A big jump in the price of oranges and orange juice is expected in the wake of severe freezing weather that tonight gripped Florida's normally temperate citrus belt for the second evening in a row.

Temperatures were expected to drop into the teens again in the central and northern parts of Florida which produce 80 per cent of the country's total orange crop and supply an estimated 95 per cent of the fruit that goes into orange juice and concentrate.

While a spokesman for the Florida Citrus Mutual, a group representing 16,000 growers, said there was "every likelihood" that damage could reach 30 per cent of the crop as it did in 1962 when a similar freeze hit, other experts said it would take several days before the extent of crop loss could be pinpointed.

Today several major processors of orange juice, including Tropicana and Coca Cola's Minute Maid unit, announced they had temporarily stopped taking new orders as they assessed their inventories of concentrate and waited for damage reports.

And the Florida Citrus Commission, which just last week unveiled a major new promotional campaign to boost orange juice consumption because the prospects of another record crop bad caused prices to plumment to their losest levels since 1970, hastily withdrew $3.1 million in newspaper and television advertising extolling Florida orange juice.

Futures contracts for orange juice concentrate quickly moved up the allowable one day limit of three cents per pound on the New York Cotton Exchange again today, but there were few sellers and 3300 purchase bids, were unsatisfied at the close.

The price of the near contract on the commodity exchange rose to 48.4 cents per pound of orange concentrate and was expected to continue rising for the next few days, depending on how much damage has been sustained. Some commodity analysts predicted that the price eventually could top the record 75 cents recorded at the end of 1968 if it turns out that more than 30 per cent if the crop is lost.

Ironically, orange juice futures price had dropped a current contract lows of 37.5 cents a pound only a week ago after the Department of Agriculture released a report predicting a Florida orange harvest of 219 million boxes, up a hefty 18 per cent over the previous 12 months which was also a record year.

While the prices of many food commodities like sugar, wheat, vegetable oil and, most recently, coffee have soared in recent times, year after year of record corps have made oranges one of the few remaining real food bargains left for consumers. And fresh orange juice has been selling for less than equivalent volumes of soft drinks or most other beverages.

Facing what appeared to be a glut, orange juice processors instituted special promotional prices for concentrate last month. And many grocery chains up to today have been featuring special on orange juice concentrate of six 8 oz. cans for $1, or about 17 cents for a can.

Now, with the freeze, market observers today said that the price of a 6 oz. can, which becomes one-and-one-half pints of juice when water is added, will probably rise to 25 cents or perhaps even 30 cents.

Managers of several local supermarkets, interviewed late yesterday, said they had orange juice supplies that would last from a few days to two weeks.

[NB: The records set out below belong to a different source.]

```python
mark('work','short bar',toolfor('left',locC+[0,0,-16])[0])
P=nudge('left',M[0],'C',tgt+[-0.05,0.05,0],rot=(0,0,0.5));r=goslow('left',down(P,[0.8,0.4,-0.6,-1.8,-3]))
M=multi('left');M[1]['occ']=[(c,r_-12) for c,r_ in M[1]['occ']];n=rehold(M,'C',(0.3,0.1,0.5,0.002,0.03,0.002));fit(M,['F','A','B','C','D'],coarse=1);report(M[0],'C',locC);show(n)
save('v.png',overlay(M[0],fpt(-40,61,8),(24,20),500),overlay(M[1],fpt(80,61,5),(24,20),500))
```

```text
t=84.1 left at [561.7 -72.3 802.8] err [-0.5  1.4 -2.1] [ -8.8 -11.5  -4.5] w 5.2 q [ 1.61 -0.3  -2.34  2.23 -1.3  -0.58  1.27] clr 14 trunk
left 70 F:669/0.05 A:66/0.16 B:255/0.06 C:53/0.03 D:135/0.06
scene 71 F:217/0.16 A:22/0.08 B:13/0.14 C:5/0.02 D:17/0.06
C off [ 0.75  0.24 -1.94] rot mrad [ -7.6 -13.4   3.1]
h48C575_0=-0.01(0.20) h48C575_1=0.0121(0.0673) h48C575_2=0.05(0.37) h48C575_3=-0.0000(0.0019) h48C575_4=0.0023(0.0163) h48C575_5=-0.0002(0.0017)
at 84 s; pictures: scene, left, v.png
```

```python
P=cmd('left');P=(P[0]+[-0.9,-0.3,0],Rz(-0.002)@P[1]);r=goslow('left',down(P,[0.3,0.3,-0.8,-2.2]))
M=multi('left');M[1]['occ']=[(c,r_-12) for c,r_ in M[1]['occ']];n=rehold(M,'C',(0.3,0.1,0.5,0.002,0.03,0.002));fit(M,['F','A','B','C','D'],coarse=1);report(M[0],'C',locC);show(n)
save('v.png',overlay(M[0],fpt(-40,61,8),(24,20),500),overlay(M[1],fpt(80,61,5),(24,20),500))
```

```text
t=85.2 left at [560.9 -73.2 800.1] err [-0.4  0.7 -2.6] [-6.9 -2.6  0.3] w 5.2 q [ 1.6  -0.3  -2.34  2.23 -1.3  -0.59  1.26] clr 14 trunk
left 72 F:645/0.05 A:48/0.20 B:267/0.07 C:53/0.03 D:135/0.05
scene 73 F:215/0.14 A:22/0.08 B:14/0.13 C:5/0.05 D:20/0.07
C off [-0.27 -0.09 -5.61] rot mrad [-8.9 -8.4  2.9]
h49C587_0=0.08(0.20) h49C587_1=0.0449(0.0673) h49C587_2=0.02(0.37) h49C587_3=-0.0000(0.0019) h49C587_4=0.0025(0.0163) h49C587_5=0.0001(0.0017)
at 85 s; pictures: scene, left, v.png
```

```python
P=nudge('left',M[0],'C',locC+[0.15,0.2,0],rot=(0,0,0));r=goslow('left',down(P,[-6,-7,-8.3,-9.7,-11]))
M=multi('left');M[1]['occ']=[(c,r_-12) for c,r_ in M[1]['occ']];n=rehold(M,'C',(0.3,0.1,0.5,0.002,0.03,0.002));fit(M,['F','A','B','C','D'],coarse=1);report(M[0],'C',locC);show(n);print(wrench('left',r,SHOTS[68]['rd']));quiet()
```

A spokesman for Giant Food, Inc., one of the two largest food chains in metropolitan Washington, said there was no shortage of orange juice products yesterday. He noted that during a similar freeze period in 1962, processors had withheld their products for several days to assess damage but without any subsequent impact in terms of higher consumer prices.

Prices for fresh oranges were meanwhile hiked between 15 and 25 per cent today by Sealed Sweet Growers, a major shipper of fresh citrus based in Tampa, Fla., and these increases were expected to spread quickly.

Expectations were that tonight's freeze would do more damage than that of the previous evening because temperatures did not rise much above freezing in central Florida during the day, and the onset of the freeze was anticipated to be earlier and the duration longer.

However, the record cold weather front that has swept through most of the East and South during the last few days is not very wide at the point it crosses Florida and weather forecasters say that more normal temperatures will return by Friday.

Harry Whittaker, a statistican in Florida's Department of Agriculture cautioned that despite what looked like a pretty bad frost, said it was "extremely premature" to make damage estimates based on past experience.

"It is extremely difficult to equate this with prior freezes because the physical conditions are different," said Whittaker. "The tree conditions are much better now than in prior freezes, the soil mositure is superb and the condition of fruit on the trees is very mature and firm," he added, noting that about 20 per cent of this year's crop had already been harvested.

Estimates of actual losses from the freeze will have to wait until several days after the cold weather passes and samples are taken to see how much dehydration has occurred as a result. Even though an orange partially loses moisture as a result of the freezing weather, one analyst pointed out that it still may be possible to salvage it for use in juice concentrates where quality standards are not as high.